Haryo juga mengingatkan kepada masyarakat, jika menemukan ada teman atau keluarga yang terdapat ciri-ciri TBC, bisa langsung dibawa ke klinik atau puskesmas terdekat untuk segera ditangani.
“Sementara bagi masyarakat yang sehat, untuk mengantisipasi, sebaiknya terus menjaga imunitas tubuh dengan melakukan aktivitas fisik,” jelasnya.
Sementara itu, menurut Ketua SSR YABHYSA Peduli TBC, Ida Sukarsih, S.E, mengatakan kegiatan ini digelar sebagai langkah edukasi bagi masyarakat terkait penyakit menular TBC yang masih menjadi persoalan di dunia kesehatan.

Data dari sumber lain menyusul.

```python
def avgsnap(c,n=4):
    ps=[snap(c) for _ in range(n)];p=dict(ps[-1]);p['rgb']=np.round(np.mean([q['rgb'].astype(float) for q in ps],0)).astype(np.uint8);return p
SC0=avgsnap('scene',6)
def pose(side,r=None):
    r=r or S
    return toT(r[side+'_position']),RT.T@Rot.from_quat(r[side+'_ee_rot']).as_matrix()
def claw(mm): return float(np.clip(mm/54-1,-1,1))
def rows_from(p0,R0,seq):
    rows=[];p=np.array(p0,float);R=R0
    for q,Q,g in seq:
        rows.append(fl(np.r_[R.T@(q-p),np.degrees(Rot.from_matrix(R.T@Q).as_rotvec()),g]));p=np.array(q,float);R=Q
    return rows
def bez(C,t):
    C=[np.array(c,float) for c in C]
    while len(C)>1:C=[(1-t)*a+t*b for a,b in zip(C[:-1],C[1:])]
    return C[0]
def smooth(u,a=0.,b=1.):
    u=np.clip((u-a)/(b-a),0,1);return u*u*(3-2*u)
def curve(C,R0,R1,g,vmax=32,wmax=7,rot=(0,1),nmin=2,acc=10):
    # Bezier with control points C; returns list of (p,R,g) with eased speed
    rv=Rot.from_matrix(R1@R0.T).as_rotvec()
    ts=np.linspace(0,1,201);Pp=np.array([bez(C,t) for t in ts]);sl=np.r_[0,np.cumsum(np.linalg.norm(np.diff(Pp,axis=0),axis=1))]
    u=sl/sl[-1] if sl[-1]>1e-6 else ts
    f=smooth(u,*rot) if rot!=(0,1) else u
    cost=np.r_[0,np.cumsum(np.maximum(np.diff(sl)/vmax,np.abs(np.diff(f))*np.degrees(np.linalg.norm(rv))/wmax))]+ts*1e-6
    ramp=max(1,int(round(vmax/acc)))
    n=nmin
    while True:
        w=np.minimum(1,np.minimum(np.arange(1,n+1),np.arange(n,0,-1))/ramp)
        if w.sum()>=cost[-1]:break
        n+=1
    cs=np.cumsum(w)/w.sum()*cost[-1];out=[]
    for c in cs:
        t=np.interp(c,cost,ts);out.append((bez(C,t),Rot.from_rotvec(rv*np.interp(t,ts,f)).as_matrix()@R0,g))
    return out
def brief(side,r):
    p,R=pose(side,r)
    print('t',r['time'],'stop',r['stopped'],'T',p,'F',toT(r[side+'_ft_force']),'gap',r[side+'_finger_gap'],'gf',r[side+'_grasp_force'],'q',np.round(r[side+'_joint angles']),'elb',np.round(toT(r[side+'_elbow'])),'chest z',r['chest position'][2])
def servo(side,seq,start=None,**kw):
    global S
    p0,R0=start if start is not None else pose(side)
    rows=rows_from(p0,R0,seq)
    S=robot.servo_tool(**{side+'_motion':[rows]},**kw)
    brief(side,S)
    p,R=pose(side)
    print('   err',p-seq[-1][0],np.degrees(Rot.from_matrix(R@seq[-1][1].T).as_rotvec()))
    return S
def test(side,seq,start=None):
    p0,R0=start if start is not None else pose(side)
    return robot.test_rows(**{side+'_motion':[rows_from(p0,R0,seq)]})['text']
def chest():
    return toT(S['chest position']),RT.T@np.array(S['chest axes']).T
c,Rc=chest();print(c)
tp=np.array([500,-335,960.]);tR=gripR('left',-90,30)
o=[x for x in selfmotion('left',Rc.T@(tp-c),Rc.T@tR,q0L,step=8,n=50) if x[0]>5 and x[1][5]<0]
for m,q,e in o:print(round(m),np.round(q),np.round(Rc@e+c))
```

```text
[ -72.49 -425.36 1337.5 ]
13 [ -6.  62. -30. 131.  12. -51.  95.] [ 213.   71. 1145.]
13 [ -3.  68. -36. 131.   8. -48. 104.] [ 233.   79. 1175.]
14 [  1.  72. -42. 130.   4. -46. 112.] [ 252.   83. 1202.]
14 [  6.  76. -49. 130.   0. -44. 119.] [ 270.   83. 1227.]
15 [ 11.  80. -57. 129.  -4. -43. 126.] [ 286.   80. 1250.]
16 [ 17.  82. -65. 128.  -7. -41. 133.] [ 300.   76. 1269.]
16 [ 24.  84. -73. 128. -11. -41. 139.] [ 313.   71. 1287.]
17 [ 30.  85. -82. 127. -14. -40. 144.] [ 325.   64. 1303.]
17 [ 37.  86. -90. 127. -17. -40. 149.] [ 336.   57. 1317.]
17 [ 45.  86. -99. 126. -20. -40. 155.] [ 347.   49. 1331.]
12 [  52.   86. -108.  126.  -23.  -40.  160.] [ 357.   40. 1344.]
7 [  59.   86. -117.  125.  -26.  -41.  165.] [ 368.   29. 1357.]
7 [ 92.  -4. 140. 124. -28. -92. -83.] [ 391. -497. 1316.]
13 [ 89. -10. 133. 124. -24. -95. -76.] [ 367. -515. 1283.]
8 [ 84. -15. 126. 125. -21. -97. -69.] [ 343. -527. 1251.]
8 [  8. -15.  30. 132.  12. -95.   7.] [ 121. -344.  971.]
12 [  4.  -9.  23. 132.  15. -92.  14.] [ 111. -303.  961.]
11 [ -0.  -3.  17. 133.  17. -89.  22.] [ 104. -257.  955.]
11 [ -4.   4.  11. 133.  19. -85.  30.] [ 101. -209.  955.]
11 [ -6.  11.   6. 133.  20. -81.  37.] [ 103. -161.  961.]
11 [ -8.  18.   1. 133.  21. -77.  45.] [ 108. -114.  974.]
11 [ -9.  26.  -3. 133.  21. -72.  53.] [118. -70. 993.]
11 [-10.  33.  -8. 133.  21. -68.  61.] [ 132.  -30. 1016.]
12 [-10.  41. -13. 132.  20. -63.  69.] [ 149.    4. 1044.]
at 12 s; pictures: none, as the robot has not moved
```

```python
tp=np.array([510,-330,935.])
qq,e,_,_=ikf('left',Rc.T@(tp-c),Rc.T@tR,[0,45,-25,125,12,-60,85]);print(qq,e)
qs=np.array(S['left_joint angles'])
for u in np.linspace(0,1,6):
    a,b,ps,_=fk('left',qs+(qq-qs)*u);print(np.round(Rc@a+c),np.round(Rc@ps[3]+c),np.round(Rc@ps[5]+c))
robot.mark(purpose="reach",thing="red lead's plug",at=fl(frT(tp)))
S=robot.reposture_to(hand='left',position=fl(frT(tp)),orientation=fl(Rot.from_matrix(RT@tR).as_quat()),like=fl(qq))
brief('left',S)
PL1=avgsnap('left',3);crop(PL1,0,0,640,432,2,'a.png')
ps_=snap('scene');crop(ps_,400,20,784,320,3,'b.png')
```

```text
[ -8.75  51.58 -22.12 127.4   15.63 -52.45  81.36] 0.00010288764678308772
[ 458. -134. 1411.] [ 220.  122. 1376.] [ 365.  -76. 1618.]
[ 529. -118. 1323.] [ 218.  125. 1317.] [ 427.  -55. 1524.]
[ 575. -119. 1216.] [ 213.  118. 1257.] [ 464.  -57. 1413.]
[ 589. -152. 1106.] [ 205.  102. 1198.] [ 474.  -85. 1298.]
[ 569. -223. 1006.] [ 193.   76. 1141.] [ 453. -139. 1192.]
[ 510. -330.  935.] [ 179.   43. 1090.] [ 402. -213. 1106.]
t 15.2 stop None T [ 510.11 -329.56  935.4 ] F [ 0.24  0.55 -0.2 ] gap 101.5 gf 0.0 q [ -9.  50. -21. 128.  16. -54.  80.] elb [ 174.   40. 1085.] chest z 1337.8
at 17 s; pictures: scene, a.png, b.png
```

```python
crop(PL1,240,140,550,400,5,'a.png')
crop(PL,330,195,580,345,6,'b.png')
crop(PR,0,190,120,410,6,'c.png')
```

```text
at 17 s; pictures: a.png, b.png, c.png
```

“Menindaklanjuti kesepakatan bersama terkait Tim Percepatan Penanggulangan TBC di Kabupaten Jombang, kami melakukan kolaborasi dengan DPMD dalam kegiatan sosialisasi atau penyuluhan terkait isu TBC di masyarakat,” imbuhnya.
Pihaknya juga melakukan kolaborasi dengan beberapa pihak lainnya seperti media untuk menyebar luaskan edukasi perihal TBC ini ke masyarakat Jombang secara umum.
“Melakukan kolaborasi antara pihak untuk membuat rilis media dan menyampaikannya kepada media. Meningkatkan kesadaran dan komitmen pemangku kepentingan terhadap kolaborasi upaya penanggulangan TBC di Kabupaten Jombang,” pungkasnya.